Unlike many actors who take the occasional stab at stage work to keep themselves legit, Blanchett’s theatrical roots are planted deeply, as she runs the Sydney Theatre Company with her playwright husband, Andrew Upton, and has tackled some of the medium’s most challenging roles, including Ibsen’s “Hedda Gabler,” Mamet’s “Oleanna.” and Susan Traherne in David Hare’s “Plenty.”

It’s hard to think back to a time when Blanchett wasn’t a force to be reckoned with. Just like Jessica Chastain in 2011, she seemed ubiquitous in 1999 and has been highly in demand ever since.
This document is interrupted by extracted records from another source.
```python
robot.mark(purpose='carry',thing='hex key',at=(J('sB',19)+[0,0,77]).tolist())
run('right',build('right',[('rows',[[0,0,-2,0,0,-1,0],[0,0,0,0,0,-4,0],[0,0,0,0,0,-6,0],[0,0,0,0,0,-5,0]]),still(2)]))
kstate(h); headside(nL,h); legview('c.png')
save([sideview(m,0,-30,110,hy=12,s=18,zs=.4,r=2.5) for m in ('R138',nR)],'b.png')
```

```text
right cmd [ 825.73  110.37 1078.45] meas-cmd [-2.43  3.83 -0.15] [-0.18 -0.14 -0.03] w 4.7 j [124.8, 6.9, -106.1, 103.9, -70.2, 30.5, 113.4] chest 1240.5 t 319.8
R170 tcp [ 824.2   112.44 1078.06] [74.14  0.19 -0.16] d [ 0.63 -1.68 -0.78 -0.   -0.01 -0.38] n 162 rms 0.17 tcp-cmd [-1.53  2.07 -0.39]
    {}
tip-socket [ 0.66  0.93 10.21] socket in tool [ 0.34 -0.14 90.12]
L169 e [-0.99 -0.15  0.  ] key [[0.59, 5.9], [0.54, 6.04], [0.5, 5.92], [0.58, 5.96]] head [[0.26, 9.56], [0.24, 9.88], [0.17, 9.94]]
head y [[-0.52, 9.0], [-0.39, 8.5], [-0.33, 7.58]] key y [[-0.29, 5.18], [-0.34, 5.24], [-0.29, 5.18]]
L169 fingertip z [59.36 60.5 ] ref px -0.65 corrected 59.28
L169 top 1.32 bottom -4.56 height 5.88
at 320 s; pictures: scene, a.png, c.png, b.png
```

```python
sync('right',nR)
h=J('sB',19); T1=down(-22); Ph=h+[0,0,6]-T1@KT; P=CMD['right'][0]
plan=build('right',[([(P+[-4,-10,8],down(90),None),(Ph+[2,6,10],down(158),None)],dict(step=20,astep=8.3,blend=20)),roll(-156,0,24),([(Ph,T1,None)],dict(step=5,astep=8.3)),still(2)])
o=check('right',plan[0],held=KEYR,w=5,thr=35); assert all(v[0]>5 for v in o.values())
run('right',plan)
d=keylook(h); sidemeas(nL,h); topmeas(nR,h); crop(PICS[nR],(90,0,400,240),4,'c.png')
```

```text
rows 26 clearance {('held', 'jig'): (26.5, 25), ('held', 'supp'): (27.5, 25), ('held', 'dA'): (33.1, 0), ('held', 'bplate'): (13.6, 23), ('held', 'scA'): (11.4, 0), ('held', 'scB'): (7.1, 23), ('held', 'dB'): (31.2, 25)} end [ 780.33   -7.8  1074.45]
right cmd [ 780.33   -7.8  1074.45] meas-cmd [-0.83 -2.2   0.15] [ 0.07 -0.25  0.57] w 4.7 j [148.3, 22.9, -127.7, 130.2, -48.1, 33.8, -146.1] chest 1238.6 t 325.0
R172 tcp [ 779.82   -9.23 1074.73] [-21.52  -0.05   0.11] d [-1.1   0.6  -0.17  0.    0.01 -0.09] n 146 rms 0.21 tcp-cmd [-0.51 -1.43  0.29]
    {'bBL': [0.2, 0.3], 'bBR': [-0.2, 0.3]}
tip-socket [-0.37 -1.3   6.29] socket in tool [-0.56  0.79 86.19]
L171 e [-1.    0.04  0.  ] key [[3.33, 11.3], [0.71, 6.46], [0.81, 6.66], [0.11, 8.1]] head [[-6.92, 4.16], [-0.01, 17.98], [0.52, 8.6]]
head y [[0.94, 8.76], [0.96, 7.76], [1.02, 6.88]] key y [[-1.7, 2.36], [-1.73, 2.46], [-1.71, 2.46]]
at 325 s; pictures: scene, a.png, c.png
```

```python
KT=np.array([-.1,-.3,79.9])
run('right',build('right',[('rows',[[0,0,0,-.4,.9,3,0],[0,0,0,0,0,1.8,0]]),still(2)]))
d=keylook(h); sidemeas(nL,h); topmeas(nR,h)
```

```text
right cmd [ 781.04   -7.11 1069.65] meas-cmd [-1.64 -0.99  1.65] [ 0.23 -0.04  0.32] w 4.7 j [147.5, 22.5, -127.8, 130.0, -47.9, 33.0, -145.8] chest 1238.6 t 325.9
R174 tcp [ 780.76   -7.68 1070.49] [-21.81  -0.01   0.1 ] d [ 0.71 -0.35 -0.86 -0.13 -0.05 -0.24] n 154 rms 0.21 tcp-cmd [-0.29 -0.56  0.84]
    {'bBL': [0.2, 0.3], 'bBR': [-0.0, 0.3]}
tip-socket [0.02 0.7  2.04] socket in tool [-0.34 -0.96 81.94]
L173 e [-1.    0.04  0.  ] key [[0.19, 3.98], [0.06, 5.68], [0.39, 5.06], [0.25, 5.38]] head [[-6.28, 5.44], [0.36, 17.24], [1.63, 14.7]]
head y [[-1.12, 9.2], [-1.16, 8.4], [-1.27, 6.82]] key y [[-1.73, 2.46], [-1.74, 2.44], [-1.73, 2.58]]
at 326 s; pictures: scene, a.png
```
She has since become Australia’s version of Meryl Streep, a chameleon with the need to continually challenge herself dramatically. She has played English royalty (“Elizabeth”), Hollywood royalty (Katharine Hepburn in “The Aviator”) and rock royalty (Bob Dylan in “I’m Not There”) with equal intelligence and razor-sharp instincts — as sharp as those famous cheekbones of hers.

And the directors with whom she has worked — Allen, Martin Scorsese, David Fincher, Todd Haynes, Shekhar Kapur, Anthony Minghella, Peter Jackson, Joe Wright, Wes Anderson, Gillian Armstrong — have all benefitted from an actor who manages to elevate their material in mesmerizing ways.

“The thing that’s wonderful about Cate is that she is an incredible actress who can transform; she can play anything,” says Armstrong, who directed Blanchett in “Oscar and Lucinda” and “Charlotte Gray.” “There’s a real sense of, I don’t know whether it’s strength, inner fiber or intelligence, that’s there, but that’s her.”